Extracts of ginkgo leaves contain phenolic acids, proanthocyanidins, flavonoid glycosides, such as myricetin, kaempferol, isorhamnetin and quercetin, and the terpene trilactones, ginkgolides and bilobalides. The leaves also contain unique ginkgo biflavones, as well as alkylphenols and polyprenols.
I did warn you.
This was a strange experience, I was checking on this tree in Redditch Country Park to see if it had turned a few years back and when I arrived I discovered that almost every leaf had just dropped off overnight, still green. Some sort of weather anomaly, as there was no wind and it wasn't particularly cold. As you can see they were all laying there where they fell, like a Ginkgo rug. If there was such a thing as a Ginkgo rug, I would definitely buy one.
Interestingly, this was the only tree in the park with a wire mesh fence protecting it. This was erected a couple of years earlier while I happened to be walking past. Wanting to know why my (I emphasise my) tree was being fenced off, the park ranger explained that the three species of deer in the park had a particular fondness for Ginkgo bark and that they were in danger of killing it if they didn't protect it. So even the deer know a good thing when they see it.
If you hadn't noticed the Ginkgo before or didn't know about it, you will see how easy it is to identify it from the leaves. They are a very distinctive fan shape. There's nothing else like it. Of course another good way to spot them is at this time of year, if you are North of the Equator, or in six months for the rest of you, as you now know what yellow to seek out in your parks and streets.
Officially-The leaves are unique among seed plants, being fan-shaped with veins radiating out into the leaf blade, sometimes bifurcating (splitting), but never anastomosing to form a network.
My word for today is Bifurcated -divide into two branches or forks.
I've always liked this word. That is bi pronounced as in bi-cycle not bif as in difference. One of my many past jobs included the sale of amongst many thousands of products, bifurcated rivets. Little rivets that were split so you popped them into the holes of the two pierced items you wanted to join, you then split the two parts of the back of the rivet open and banged them flat leaving the head of the rivet the other side of the joined materials. A pretty mundane little object with a great descriptive name.

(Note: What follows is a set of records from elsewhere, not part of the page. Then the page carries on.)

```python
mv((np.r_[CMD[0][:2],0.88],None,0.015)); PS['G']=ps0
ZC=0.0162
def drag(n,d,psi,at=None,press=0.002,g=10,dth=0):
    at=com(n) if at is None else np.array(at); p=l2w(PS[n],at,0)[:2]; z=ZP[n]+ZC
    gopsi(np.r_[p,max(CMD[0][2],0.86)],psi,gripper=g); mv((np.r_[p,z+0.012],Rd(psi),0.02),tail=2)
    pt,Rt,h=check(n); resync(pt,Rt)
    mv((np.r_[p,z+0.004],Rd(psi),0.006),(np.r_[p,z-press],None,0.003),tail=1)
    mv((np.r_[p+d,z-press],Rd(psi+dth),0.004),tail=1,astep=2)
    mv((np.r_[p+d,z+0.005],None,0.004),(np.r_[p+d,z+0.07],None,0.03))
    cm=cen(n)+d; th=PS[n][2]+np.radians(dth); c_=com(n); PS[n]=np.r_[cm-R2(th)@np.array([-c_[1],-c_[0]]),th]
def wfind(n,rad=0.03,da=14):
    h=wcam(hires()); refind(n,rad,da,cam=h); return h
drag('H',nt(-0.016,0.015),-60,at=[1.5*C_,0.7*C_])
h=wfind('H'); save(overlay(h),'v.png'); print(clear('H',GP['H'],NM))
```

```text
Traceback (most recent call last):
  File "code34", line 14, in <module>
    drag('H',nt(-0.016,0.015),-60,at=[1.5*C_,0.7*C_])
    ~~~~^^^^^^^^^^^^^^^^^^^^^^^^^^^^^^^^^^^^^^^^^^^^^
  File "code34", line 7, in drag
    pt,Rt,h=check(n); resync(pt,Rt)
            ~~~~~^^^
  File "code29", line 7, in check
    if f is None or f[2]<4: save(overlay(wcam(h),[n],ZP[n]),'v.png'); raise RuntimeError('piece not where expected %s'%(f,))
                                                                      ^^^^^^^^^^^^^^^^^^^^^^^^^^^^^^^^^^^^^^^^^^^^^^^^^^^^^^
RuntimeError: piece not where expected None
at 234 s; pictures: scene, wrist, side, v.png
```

And these were in Stratford upon Avon.
The trees put us humans to shame in one respect, they have a large genome of 10.6 billion DNA nucleobase "letters" (the human genome has three billion) and about 41,840 predicted genes which enable a considerable number of antibacterial and chemical defence mechanisms. In 2020, a study in China of gingko trees up to 667 years old showed little effects of aging, finding that the trees continued to grow with age and displayed no genetic evidence of senescence.
So you don't need Ginkgo nursing homes. Having said that no Ginkgo has yet evolved to a stage where it can do a DNA analysis of us, so you know, don't get too big headed guys.
Ginkgo is used as an herbal remedy to treat many conditions. It may be best known as a treatment for dementia, Alzheimer's disease, and fatigue. Other conditions it's used to treat are: anxiety and depression.
So I'm now wondering if those Deer in Redditch were just depressed?